Il giornalista della BBC Edward Lawrence è stato «picchiato e preso a calci dalla polizia» prima di essere detenuto mentre copriva una protesta contro il confino per le proteste del COVID-19 in Cina.
L’emittente si è detta «profondamente preoccupata» dopo aver confermato che il cameraman «è stato attaccato» a Shanghai domenica, mentre le immagini diffuse sui social media mostravano agenti di polizia che trascinavano il giornalista ammanettato per terra.
«La BBC è profondamente preoccupata per il trattamento riservato al nostro giornalista Ed Lawrence, che è stato arrestato e ammanettato mentre copriva le proteste a Shanghai», ha dichiarato un portavoce della BBC.
L’emittente ha aggiunto che Lawrence, ora rilasciato, è stato trattenuto per diverse ore. «Durante la detenzione è stato picchiato e preso a calci dalla polizia. È successo mentre lavorava come giornalista accreditato», ha dichiarato il portavoce della BBC.
«È molto preoccupante che uno dei nostri giornalisti sia stato attaccato in questo modo mentre svolgeva il suo lavoro», ha aggiunto il portavoce, parlando con l’emittente britannica LBC.
La BBC ha criticato il fatto che l’emittente non abbia ricevuto alcuna spiegazione ufficiale o scuse dalle autorità, «al di là di una dichiarazione dei funzionari secondo cui era stato arrestato per il suo bene, nel caso avesse contratto il coronavirus tra la folla».
«Non riteniamo che questa sia una spiegazione credibile», ha dichiarato il portavoce dell’emittente.
Lawrence, che lavora per l’azienda nella sede centrale di Pechino, si è recato a Shanghai per le proteste di massa in città.
Secondo quanto riportato dallo stesso giornalista sul suo profilo Twitter, la polizia ha bloccato le strade e non ha lasciato passare le persone dopo l’aumento della folla.

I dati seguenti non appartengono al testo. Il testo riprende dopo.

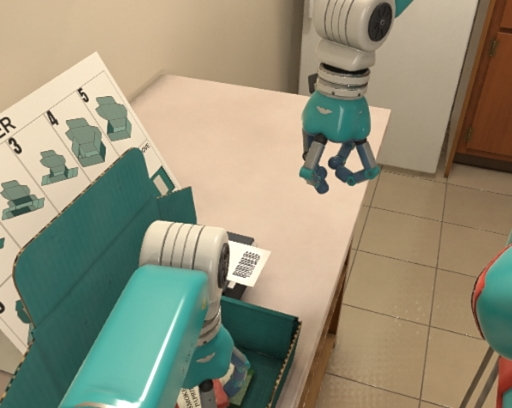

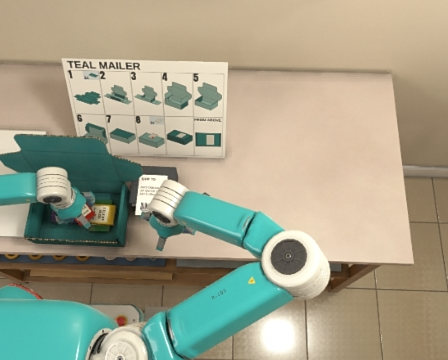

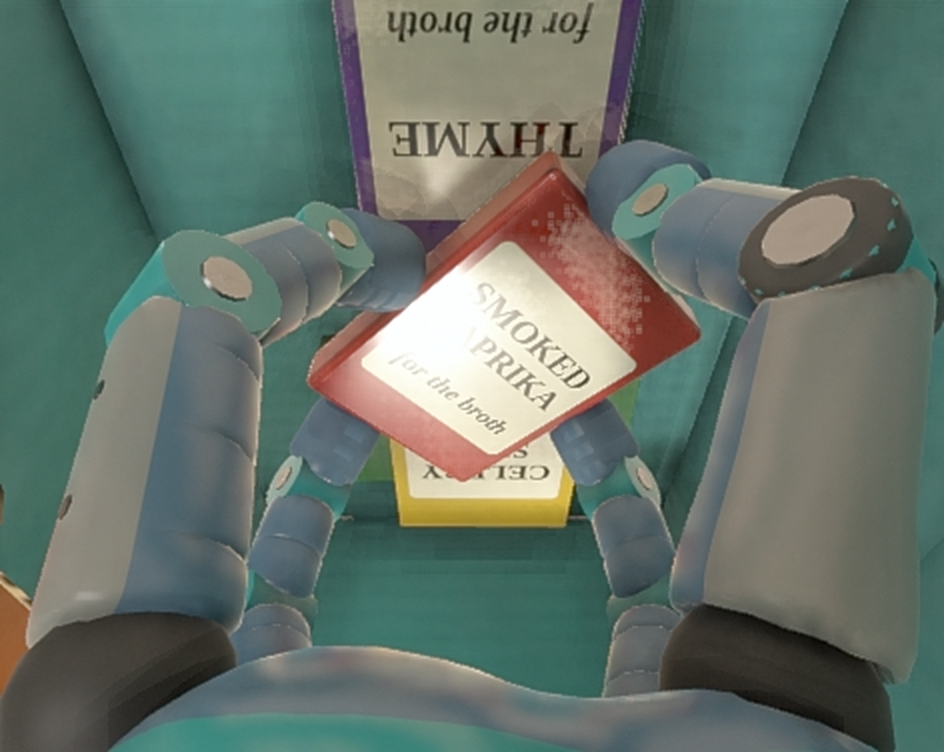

«Ho visto la polizia arrestare tre persone, due delle quali hanno affrontato gli agenti. C’è una tensione silenziosa fino a quando una persona non grida, poi la folla canta e applaude in segno di sostegno», ha spiegato, dopo aver sottolineato che le proteste sono state pacifiche con molti controlli da parte della polizia.
Da venerdì, i residenti in Cina hanno inscenato diverse proteste in diverse città del Paese per le misure imposte contro il coronavirus nell’ambito della cosiddetta politica «COVID Zero» attuata da Xi Jinping.
Il numero di infezioni da coronavirus ha raggiunto un livello record nel Paese, con oltre 40.000 persone infettate.